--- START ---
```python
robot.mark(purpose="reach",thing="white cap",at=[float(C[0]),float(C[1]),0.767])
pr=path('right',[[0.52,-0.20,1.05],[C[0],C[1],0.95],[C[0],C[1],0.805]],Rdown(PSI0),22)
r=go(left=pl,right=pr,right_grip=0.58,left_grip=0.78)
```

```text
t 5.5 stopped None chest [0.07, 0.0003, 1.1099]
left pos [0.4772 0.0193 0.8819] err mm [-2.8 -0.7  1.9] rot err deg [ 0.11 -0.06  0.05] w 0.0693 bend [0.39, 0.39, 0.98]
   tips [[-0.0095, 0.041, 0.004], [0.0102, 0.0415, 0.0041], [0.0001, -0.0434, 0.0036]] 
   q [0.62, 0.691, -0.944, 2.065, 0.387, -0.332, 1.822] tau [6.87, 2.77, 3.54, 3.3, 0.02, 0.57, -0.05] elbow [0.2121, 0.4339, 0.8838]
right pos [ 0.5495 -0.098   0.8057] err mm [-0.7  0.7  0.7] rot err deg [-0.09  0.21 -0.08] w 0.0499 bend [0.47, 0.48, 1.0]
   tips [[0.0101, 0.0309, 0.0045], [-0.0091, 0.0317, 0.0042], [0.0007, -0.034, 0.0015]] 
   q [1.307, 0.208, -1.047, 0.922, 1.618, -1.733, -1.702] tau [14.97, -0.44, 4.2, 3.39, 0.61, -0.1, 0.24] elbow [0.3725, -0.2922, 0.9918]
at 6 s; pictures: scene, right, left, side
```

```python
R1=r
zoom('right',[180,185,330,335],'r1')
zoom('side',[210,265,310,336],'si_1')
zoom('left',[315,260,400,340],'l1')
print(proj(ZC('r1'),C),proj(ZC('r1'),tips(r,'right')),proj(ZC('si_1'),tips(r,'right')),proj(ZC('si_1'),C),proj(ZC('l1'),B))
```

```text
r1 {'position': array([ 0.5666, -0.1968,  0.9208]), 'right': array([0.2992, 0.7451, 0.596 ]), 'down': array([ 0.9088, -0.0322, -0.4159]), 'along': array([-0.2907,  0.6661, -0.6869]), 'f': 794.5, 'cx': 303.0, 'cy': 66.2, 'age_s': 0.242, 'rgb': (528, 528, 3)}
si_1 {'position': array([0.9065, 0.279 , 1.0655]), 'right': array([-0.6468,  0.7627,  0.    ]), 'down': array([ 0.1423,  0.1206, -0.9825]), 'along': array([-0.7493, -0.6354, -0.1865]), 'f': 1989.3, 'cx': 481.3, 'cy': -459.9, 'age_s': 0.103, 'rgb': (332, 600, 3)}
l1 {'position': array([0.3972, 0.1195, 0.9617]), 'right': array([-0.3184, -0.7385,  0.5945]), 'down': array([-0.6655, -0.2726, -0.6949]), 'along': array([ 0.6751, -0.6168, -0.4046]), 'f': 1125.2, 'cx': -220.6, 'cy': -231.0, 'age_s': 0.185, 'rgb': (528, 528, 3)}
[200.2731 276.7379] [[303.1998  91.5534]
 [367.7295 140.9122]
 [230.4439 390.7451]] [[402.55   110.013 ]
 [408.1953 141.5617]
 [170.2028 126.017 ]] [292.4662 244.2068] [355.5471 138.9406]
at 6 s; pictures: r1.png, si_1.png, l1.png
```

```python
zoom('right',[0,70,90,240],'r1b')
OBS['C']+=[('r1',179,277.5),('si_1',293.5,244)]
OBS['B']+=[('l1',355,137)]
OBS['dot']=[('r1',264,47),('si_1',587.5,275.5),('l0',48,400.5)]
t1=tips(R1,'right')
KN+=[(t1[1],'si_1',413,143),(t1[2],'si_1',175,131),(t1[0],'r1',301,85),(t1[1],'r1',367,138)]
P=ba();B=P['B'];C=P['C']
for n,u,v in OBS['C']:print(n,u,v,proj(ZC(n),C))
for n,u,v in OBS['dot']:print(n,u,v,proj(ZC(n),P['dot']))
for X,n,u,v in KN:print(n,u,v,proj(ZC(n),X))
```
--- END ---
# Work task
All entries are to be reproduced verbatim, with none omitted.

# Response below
```python
robot.mark(purpose="reach",thing="white cap",at=[float(C[0]),float(C[1]),0.767])
pr=path('right',[[0.52,-0.20,1.05],[C[0],C[1],0.95],[C[0],C[1],0.805]],Rdown(PSI0),22)
r=go(left=pl,right=pr,right_grip=0.58,left_grip=0.78)
```

```text
t 5.5 stopped None chest [0.07, 0.0003, 1.1099]
left pos [0.4772 0.0193 0.8819] err mm [-2.8 -0.7  1.9] rot err deg [ 0.11 -0.06  0.05] w 0.0693 bend [0.39, 0.39, 0.98]
   tips [[-0.0095, 0.041, 0.004], [0.0102, 0.0415, 0.0041], [0.0001, -0.0434, 0.0036]] 
   q [0.62, 0.691, -0.944, 2.065, 0.387, -0.332, 1.822] tau [6.87, 2.77, 3.54, 3.3, 0.02, 0.57, -0.05] elbow [0.2121, 0.4339, 0.8838]
right pos [ 0.5495 -0.098   0.8057] err mm [-0.7  0.7  0.7] rot err deg [-0.09  0.21 -0.08] w 0.0499 bend [0.47, 0.48, 1.0]
   tips [[0.0101, 0.0309, 0.0045], [-0.0091, 0.0317, 0.0042], [0.0007, -0.034, 0.0015]] 
   q [1.307, 0.208, -1.047, 0.922, 1.618, -1.733, -1.702] tau [14.97, -0.44, 4.2, 3.39, 0.61, -0.1, 0.24] elbow [0.3725, -0.2922, 0.9918]
at 6 s; pictures: scene, right, left, side
```

```python
R1=r
zoom('right',[180,185,330,335],'r1')
zoom('side',[210,265,310,336],'si_1')
zoom('left',[315,260,400,340],'l1')
print(proj(ZC('r1'),C),proj(ZC('r1'),tips(r,'right')),proj(ZC('si_1'),tips(r,'right')),proj(ZC('si_1'),C),proj(ZC('l1'),B))
```

```text
r1 {'position': array([ 0.5666, -0.1968,  0.9208]), 'right': array([0.2992, 0.7451, 0.596 ]), 'down': array([ 0.9088, -0.0322, -0.4159]), 'along': array([-0.2907,  0.6661, -0.6869]), 'f': 794.5, 'cx': 303.0, 'cy': 66.2, 'age_s': 0.242, 'rgb': (528, 528, 3)}
si_1 {'position': array([0.9065, 0.279 , 1.0655]), 'right': array([-0.6468,  0.7627,  0.    ]), 'down': array([ 0.1423,  0.1206, -0.9825]), 'along': array([-0.7493, -0.6354, -0.1865]), 'f': 1989.3, 'cx': 481.3, 'cy': -459.9, 'age_s': 0.103, 'rgb': (332, 600, 3)}
l1 {'position': array([0.3972, 0.1195, 0.9617]), 'right': array([-0.3184, -0.7385,  0.5945]), 'down': array([-0.6655, -0.2726, -0.6949]), 'along': array([ 0.6751, -0.6168, -0.4046]), 'f': 1125.2, 'cx': -220.6, 'cy': -231.0, 'age_s': 0.185, 'rgb': (528, 528, 3)}
[200.2731 276.7379] [[303.1998  91.5534]
 [367.7295 140.9122]
 [230.4439 390.7451]] [[402.55   110.013 ]
 [408.1953 141.5617]
 [170.2028 126.017 ]] [292.4662 244.2068] [355.5471 138.9406]
at 6 s; pictures: r1.png, si_1.png, l1.png
```

```python
zoom('right',[0,70,90,240],'r1b')
OBS['C']+=[('r1',179,277.5),('si_1',293.5,244)]
OBS['B']+=[('l1',355,137)]
OBS['dot']=[('r1',264,47),('si_1',587.5,275.5),('l0',48,400.5)]
t1=tips(R1,'right')
KN+=[(t1[1],'si_1',413,143),(t1[2],'si_1',175,131),(t1[0],'r1',301,85),(t1[1],'r1',367,138)]
P=ba();B=P['B'];C=P['C']
for n,u,v in OBS['C']:print(n,u,v,proj(ZC(n),C))
for n,u,v in OBS['dot']:print(n,u,v,proj(ZC(n),P['dot']))
for X,n,u,v in KN:print(n,u,v,proj(ZC(n),X))
```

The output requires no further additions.